敘事
她跟著歐陽溯去了平妃的永春宮,綺閣戴著麵紗,白色的紗布蒙住了她的眼睛,平妃仔細看著平妃,歐陽溯站到前麵說,平妃娘娘,微臣來做個人情。
平妃轉移了綺閣身上的視線,他說,微臣願請娘娘賣給微臣一個麵子。
她說,但說無妨。
他說,微臣以為娘娘聽了這件事一定會答應,是微臣聽聞大阿哥最近生病發燒了,且久病未愈,微臣於是特意情願來給大阿哥開方子。
平妃說,開方子的事,徐太醫早就開好了,本宮聽聞歐陽太醫醫術高明,要是不放心的話,就請自便了。
他說,微臣謝過娘娘,但微臣還有一個不情之請,聽聞大阿哥病得嚴重,微臣建議讓大阿哥的母妃昭貴人先帶回宮中調養一陣子,這樣或許病也好得快些。

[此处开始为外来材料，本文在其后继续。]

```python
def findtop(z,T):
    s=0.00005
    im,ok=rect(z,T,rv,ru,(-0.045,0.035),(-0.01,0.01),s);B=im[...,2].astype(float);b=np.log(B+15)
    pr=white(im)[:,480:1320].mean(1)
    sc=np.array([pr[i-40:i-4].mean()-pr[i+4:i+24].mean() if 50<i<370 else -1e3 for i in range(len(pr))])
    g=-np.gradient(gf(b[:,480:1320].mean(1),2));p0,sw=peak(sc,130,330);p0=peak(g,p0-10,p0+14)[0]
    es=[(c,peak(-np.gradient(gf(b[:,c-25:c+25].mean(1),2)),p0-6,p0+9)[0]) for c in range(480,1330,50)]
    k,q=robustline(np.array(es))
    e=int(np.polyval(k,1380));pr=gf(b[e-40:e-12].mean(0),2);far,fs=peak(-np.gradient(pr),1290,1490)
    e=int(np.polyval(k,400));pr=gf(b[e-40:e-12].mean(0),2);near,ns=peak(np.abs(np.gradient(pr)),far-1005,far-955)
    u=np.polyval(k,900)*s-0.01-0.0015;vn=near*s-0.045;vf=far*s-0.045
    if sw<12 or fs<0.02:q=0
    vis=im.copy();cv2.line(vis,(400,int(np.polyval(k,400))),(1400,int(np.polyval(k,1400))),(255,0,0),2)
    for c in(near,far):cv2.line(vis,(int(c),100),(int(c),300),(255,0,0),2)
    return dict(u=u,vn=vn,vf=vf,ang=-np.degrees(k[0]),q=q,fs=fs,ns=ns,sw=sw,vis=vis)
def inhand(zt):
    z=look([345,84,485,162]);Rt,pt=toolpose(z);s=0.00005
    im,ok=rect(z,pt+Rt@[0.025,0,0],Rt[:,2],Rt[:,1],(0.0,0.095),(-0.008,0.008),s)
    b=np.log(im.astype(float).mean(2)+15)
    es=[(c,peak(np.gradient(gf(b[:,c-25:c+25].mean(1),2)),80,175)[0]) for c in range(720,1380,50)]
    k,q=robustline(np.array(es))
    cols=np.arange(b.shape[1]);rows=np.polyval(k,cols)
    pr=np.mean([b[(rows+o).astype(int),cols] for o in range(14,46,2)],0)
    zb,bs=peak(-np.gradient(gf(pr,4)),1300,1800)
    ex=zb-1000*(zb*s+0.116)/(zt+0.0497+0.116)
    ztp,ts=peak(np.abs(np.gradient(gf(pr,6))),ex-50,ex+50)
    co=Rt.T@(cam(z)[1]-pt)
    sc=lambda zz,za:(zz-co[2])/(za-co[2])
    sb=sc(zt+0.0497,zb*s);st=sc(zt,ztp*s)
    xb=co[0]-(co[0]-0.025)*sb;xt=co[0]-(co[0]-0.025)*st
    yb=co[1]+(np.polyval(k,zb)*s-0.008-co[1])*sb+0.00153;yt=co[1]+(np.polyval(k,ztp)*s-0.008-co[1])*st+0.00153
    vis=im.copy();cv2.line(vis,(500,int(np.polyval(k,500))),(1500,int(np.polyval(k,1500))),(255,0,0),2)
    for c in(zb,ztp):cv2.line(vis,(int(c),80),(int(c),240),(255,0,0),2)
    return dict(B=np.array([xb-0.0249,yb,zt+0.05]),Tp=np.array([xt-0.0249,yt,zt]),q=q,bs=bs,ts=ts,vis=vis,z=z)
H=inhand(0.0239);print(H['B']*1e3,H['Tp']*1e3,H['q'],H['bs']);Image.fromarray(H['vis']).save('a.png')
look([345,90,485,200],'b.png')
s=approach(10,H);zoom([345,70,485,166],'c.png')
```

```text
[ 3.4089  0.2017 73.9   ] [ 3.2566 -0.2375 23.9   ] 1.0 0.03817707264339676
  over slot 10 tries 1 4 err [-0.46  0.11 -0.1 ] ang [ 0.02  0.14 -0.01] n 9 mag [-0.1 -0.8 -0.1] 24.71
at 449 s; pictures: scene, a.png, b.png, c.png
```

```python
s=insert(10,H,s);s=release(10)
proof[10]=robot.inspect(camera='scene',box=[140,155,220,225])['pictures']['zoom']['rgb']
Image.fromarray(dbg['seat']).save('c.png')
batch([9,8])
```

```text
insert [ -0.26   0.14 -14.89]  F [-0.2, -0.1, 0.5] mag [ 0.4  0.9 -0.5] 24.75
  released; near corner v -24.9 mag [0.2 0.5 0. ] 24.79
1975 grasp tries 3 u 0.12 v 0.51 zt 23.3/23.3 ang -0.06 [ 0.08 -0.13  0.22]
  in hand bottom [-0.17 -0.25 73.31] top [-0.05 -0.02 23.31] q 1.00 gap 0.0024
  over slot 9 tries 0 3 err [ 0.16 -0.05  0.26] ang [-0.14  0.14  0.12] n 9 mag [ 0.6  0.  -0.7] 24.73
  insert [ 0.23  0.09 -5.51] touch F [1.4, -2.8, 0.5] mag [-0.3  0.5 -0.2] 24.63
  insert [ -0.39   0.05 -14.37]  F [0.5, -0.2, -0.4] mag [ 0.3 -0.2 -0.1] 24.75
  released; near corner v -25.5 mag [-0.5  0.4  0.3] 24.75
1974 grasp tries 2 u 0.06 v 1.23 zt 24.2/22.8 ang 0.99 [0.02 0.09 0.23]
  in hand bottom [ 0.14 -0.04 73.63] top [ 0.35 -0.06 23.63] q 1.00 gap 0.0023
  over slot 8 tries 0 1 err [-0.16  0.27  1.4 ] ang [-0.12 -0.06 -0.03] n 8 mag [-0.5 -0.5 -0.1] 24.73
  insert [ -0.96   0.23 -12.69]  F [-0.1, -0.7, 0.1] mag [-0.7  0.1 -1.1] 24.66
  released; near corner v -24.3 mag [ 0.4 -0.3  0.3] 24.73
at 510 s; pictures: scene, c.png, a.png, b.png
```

平妃張狂地笑著說,歐陽溯啊,要是本宮不同意,你又該怎麼辦呢。
歐陽溯依舊如此鎮定地走上前去,說了什麼,平妃有些憤怒地看著他安靜的樣子,忽而笑了笑說,好,本宮就給你這個麵子,不過本宮要看看她的手指。
她向綺閣走過來,拿起綺閣幹淨修長的手指,反複揉捏,她們分明感到身邊就是那夜見到的女子,平妃想起她的樣子,駕淩在風中,似是彼岸繁花,落滿了一夜。

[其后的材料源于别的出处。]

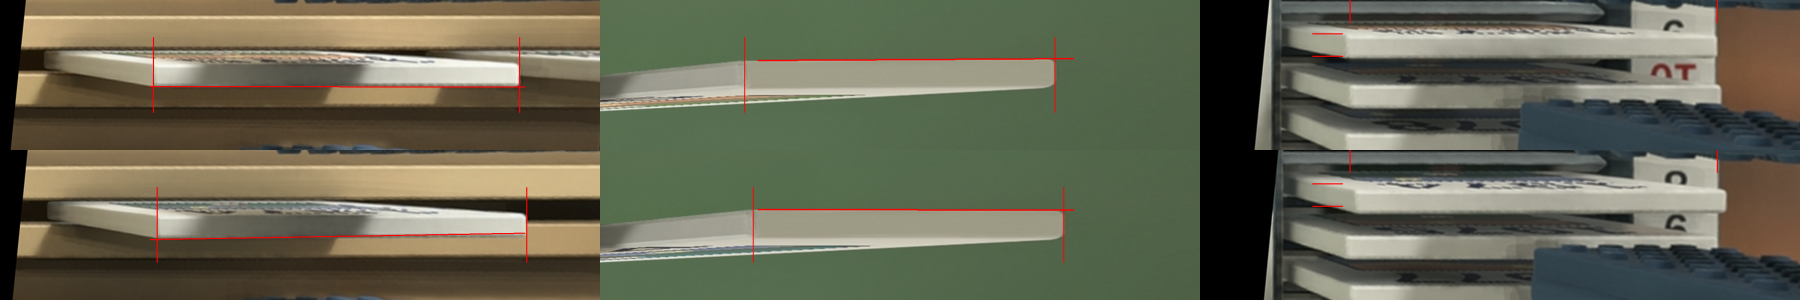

那樣的手指能夠操控數百個夢境,應是無比柔滑的,讓風從指尖穿越過去,因是疾速而過的風,所以在指尖應留下淡淡的痕跡,這是一種符號,每個催眠師在指尖都有這種符號,如果他們死去,這種符號亦會漸漸消失。
可是平妃原本沒有想過,這宮裏還有一個和她一樣懂得催眠術的人,並且在她之上。
在平妃麵前呈現的是十指錯落有致,亦隻是再平凡不過的手。
平妃看見綺閣的眼睛沒有眨動,便用手在她眼前晃動,平妃說,你看不見嗎。
她說,是的。
平妃轉過身舒爾一笑說,好,很好,本宮就讓大阿哥跟昭貴人回去兩天,兩天以後,必須把他送回來,聽見嗎。

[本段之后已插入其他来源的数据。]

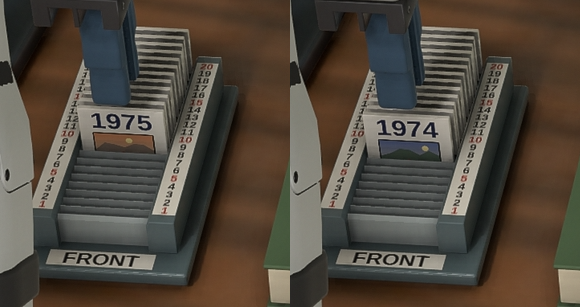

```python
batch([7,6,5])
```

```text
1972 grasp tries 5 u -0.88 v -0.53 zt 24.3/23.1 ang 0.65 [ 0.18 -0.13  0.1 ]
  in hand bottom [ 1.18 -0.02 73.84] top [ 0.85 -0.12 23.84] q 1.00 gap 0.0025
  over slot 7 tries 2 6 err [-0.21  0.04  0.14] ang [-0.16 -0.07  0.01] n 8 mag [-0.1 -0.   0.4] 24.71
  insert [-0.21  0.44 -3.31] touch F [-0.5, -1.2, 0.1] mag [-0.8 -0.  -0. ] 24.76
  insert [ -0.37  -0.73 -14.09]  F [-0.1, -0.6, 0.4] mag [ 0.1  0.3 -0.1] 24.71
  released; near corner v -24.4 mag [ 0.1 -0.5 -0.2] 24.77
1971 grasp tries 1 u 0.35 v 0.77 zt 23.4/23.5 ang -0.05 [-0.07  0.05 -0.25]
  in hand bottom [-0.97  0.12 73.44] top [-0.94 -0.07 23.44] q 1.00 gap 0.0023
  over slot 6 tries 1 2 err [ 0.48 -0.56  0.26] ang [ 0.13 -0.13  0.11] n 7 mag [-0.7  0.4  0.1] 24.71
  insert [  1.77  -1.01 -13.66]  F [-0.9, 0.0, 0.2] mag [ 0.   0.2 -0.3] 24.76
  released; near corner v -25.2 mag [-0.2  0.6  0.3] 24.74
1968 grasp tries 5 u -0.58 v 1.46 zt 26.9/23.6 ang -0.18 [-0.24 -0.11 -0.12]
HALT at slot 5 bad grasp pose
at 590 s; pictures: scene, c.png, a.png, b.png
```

綺閣可以感到平妃漸漸放寬了心,因為她已經確認那夜裏的女子,並不是自己。
綺閣低著頭說,可以。
重華宮。
綺閣抱著手中的孩子,那是她一直割舍不了的情愫,似植物一樣生長在心裏,並且紮了根。
那是一種如此親切的感情。
她說,你是怎麼和平妃說的呢。
他說,很簡單,我隻是說我可以在葬淩花的事上幫到她。
她說,平妃要是知道你是騙她,一定不會放過你。
他說,順其自然,不如將計就計。
她說,可是,我感到那個人一定就是平妃。
他說,我知道。
她說,我的手指上原本有一個飛花的痕跡,後來我把它擦去。
她不由地感到害怕,他用被子裹緊他和孩子,以孩子在母親子宮裏的方式安睡。
他亦是有節製的人,懂得什麼是底線和分寸。
這已是全部,他對她的愛。
所以,他總是適時遞來溫暖,可也別無再多。